ミュウは想う
「バイスさん、バイスさん。見てくれよ、明日からは三番街の商店会も抗議活動に参加してくれるってよ!」
「おうおう、いいこった、いいこった! その調子でがんがんパームカンパニーの評判落としてくれよ! 仕事がやりやすくなるからな」
「任せとけって! 次は漁業組合だ!」
そう言ってまた家を飛び出して行く弟を見ると、なんだか嬉しくなってしまう。
最初会ったときは生意気な態度を取っていたのに、どういう心境の変化があったのか知らないけれど、弟はすっかりバイスさんに懐いている。
お母さんが救世主様の下に召されてから、自分が姉ではなく兄だったらと願ったことは何度もあった。
女の私では、弟を世話することは出来ても守ることは出来ない。
でも、そんな願いはもう無意味なのかもしれない。弟は私が思ってたよりもずっと成長しているのだから。

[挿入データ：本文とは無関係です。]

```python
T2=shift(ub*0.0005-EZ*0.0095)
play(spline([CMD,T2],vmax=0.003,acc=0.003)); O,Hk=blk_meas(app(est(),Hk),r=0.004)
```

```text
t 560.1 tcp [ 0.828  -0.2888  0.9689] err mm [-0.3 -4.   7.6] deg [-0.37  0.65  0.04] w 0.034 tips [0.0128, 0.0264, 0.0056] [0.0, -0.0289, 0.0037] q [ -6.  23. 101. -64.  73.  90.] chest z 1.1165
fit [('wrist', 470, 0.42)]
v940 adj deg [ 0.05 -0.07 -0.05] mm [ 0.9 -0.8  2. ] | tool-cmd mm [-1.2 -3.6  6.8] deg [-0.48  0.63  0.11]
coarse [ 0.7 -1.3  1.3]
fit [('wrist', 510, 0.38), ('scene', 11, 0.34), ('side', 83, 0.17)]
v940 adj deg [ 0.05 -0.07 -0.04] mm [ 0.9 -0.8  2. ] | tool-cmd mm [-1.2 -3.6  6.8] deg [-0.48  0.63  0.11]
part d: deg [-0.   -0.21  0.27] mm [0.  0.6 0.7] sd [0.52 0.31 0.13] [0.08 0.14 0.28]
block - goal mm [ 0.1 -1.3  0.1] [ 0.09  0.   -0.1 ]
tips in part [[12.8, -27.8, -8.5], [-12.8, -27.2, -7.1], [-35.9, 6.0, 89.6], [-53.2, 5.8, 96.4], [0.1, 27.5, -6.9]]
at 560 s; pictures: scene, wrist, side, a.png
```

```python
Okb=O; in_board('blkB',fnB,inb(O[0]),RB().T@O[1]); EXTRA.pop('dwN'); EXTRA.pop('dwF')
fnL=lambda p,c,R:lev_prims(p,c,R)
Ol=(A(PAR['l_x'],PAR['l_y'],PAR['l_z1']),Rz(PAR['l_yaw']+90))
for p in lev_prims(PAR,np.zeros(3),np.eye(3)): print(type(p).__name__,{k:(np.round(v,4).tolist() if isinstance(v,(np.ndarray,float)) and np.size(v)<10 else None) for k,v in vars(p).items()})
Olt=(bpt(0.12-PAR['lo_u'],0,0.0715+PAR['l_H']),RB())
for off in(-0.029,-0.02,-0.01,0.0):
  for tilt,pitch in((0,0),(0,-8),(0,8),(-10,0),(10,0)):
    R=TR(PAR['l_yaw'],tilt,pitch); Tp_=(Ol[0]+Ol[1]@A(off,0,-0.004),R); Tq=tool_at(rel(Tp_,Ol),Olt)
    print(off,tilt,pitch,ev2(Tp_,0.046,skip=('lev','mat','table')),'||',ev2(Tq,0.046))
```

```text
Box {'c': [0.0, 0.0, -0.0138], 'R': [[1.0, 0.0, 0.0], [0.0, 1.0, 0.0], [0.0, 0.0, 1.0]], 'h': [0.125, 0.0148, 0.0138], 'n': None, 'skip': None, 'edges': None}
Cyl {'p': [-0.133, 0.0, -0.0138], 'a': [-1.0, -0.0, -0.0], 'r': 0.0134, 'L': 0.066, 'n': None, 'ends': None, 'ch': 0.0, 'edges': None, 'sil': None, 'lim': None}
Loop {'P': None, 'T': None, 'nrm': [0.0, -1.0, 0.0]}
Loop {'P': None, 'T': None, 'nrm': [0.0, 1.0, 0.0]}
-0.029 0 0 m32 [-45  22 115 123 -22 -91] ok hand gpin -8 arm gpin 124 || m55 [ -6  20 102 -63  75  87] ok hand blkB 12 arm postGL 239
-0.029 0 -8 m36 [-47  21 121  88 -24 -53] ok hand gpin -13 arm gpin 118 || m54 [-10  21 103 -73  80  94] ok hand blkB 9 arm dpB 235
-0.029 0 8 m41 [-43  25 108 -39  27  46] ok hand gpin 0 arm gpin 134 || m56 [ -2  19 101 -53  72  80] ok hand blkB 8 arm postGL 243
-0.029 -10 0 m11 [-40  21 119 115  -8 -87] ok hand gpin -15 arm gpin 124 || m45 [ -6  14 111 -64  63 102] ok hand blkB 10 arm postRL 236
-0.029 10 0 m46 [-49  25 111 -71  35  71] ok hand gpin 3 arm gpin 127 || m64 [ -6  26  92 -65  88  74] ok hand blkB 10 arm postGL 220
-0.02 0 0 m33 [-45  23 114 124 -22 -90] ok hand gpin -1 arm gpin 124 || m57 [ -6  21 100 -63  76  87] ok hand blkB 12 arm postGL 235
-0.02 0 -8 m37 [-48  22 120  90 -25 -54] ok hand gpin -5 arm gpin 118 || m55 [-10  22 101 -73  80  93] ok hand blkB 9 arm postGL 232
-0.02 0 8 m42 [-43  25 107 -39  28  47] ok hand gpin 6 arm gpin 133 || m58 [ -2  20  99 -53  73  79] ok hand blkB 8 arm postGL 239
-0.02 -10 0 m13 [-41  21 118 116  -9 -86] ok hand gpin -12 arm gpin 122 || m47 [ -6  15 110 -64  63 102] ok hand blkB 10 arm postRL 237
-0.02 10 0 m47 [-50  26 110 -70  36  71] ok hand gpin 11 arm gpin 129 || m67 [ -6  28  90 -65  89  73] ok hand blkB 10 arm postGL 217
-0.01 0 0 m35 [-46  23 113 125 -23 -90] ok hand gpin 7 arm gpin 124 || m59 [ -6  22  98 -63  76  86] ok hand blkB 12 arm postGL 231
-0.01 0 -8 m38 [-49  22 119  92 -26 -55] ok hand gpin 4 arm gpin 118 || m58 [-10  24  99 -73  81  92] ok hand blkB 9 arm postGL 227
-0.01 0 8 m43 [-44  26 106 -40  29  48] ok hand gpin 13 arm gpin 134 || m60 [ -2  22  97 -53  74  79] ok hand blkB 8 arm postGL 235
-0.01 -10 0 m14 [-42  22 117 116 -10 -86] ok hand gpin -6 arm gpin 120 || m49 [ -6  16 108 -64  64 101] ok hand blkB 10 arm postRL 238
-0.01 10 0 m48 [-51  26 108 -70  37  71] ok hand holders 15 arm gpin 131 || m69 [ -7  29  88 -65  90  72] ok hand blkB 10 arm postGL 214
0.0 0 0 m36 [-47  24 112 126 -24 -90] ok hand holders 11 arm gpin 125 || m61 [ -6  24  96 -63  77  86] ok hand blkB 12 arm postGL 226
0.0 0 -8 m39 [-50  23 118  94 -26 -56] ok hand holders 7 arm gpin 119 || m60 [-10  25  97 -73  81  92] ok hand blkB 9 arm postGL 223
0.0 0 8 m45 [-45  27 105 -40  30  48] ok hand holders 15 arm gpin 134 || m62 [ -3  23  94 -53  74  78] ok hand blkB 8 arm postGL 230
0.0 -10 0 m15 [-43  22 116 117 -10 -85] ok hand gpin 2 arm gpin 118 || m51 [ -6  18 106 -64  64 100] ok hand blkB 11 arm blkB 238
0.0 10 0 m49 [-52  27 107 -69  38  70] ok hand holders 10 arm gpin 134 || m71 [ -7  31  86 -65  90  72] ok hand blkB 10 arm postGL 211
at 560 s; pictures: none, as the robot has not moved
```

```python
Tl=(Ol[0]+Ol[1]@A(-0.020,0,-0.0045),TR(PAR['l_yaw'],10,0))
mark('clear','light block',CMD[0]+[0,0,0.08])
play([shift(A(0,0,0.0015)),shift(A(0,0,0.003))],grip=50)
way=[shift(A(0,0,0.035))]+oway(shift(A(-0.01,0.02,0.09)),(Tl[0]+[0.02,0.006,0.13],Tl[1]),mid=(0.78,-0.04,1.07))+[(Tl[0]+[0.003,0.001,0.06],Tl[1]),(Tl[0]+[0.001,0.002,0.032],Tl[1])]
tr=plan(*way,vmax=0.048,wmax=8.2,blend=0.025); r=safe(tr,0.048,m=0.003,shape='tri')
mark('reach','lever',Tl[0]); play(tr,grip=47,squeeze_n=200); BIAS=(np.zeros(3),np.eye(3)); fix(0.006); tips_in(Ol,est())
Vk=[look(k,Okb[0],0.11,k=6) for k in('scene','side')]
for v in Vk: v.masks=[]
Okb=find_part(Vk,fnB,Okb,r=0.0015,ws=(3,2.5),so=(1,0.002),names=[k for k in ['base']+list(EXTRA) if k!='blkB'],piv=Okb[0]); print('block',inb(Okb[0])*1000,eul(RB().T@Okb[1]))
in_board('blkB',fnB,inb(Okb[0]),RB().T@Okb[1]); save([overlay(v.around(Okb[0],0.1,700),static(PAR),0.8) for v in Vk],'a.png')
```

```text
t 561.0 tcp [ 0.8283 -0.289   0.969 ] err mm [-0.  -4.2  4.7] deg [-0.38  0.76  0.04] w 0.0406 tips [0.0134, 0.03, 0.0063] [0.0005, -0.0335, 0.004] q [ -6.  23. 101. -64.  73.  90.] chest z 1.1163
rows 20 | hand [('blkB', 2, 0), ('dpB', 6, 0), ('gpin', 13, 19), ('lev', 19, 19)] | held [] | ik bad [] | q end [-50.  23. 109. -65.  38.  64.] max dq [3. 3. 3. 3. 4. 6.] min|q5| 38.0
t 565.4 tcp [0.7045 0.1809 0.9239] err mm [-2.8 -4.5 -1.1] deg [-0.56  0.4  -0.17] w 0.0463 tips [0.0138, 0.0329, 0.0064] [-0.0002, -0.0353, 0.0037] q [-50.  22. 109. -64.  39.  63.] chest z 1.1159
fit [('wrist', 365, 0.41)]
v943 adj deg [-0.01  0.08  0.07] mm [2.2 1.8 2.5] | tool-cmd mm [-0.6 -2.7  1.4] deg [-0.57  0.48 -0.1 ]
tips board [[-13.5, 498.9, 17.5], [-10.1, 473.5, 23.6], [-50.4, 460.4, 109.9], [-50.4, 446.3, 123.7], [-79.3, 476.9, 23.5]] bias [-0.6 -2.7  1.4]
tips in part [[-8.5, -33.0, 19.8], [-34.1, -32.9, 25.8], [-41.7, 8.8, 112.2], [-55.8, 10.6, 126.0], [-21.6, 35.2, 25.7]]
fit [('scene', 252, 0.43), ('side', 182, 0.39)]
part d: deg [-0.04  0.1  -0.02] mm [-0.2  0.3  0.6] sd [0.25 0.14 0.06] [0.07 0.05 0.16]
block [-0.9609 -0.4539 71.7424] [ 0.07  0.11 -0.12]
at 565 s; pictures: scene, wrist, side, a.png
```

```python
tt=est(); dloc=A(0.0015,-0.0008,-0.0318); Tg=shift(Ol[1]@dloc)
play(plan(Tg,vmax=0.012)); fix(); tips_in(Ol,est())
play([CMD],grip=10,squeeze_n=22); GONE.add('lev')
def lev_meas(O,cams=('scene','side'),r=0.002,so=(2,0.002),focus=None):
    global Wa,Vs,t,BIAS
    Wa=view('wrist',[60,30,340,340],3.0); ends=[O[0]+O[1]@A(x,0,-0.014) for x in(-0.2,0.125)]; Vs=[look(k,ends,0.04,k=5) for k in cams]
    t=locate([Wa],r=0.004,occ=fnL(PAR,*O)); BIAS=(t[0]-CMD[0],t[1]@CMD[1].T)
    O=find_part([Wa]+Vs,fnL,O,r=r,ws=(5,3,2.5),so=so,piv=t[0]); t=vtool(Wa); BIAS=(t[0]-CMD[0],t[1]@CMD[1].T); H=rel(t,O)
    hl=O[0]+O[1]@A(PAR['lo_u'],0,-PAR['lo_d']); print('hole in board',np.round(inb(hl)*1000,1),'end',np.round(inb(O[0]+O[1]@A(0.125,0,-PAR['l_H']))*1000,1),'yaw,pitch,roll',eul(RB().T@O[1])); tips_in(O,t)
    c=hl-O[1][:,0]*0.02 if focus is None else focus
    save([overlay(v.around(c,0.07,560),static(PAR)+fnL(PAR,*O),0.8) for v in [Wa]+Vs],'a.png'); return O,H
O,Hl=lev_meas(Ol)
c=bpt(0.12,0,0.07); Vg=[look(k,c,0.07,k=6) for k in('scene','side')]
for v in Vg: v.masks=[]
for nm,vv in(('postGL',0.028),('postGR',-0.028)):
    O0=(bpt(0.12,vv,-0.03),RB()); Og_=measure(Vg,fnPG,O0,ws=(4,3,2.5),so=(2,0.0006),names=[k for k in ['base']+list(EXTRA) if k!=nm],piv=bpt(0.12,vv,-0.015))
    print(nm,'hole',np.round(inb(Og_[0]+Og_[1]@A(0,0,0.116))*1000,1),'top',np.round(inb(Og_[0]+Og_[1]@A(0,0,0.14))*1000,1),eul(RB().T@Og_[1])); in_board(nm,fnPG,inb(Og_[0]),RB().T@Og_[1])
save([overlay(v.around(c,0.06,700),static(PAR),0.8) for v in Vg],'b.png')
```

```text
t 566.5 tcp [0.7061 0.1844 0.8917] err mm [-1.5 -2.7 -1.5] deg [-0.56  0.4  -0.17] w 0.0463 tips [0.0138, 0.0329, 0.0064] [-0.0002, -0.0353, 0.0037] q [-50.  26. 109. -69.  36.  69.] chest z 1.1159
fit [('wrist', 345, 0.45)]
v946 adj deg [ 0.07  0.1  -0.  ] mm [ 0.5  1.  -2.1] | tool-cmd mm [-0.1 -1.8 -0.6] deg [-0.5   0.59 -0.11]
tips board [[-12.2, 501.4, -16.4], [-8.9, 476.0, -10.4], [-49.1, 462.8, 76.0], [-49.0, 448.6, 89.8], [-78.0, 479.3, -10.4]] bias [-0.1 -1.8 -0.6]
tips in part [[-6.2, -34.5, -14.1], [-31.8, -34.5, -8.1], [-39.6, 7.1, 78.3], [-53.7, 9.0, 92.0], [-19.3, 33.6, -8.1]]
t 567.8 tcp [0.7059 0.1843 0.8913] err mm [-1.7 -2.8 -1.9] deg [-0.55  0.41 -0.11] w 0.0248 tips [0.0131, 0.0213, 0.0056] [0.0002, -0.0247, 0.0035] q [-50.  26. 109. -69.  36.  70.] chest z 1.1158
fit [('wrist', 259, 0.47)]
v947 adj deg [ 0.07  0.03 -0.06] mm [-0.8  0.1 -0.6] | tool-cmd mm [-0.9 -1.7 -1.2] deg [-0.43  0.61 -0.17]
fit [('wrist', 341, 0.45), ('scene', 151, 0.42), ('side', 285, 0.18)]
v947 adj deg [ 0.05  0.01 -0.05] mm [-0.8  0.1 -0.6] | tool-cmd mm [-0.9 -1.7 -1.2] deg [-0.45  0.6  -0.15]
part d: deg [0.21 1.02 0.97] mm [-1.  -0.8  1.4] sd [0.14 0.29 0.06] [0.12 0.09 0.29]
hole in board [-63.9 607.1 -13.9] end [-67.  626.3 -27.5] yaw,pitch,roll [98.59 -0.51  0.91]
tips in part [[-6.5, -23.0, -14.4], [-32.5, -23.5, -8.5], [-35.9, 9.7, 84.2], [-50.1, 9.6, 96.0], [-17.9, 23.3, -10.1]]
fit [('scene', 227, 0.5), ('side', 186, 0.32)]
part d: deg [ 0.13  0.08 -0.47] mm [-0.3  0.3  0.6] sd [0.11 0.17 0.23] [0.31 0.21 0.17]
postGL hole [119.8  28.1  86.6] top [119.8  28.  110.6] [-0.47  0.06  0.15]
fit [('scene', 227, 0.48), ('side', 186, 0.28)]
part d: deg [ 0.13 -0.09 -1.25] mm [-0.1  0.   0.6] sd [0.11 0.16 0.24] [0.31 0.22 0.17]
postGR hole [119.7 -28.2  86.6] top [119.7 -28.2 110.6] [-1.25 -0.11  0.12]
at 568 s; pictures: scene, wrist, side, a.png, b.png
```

「ラダの野郎、おっさんとか言ってたくせによ。まあ、俺様のすごさに気付いたってことは、あいつも中々見どころがあるけどな」
「弟は嬉しいんだと思います。その、あの子は父親を知らないから……」
「まあ、こっちは商売だからな。あんまりてめえらに懐かれても困るけどよ」
そう言って、私が雇った鼻に大きな傷のある男の人は苦笑した。
この人は、こんなことを言ってるけど。
すごく口が悪いし、女性に対してでも容赦しないけど。
けど、けど……。
「おい、どーしたミュウ? 顔真っ赤だぞ?」
「な、何でもないです! 今日は暑いですよねー、あははは」
「そうか~? まあ無理すんじゃねーぞ。お前最近引っ張りだこだったもんな」
「は、はいっ! 大丈夫です……大丈夫」
私には……私に対しては、すごく優しい。
「あの~バイスさん。ありがとうございます」
「なんだよ、藪から棒に。まだ何もしてねえぞ」
「いえ、皆さんが来てから……私たちは希望が持ててます! それにラダもあんなに……目つきが全然違うんです。前はもっと険があったというか。とにかく、バイスさんに出会ってから私たちの人生が変わった気がするんです!」
何言ってるんだろう……お父さんもまだ見つかってないし、生きているのかもわからないのに。
浮かれてしまっている自分を、恥ずかしく思う自分がいる。
「そうかよ。でもまあ、礼なら父ちゃんが見つかってからにしてくれや。あと、お前はクライアントなんだからよ、もっと色々要求してくれた方がこっちもやり易いってなもんだ」
じゃあ、ずっと私たちといてください!
なんて、口には出来ない。その代わりに、私は必死に微笑んだ。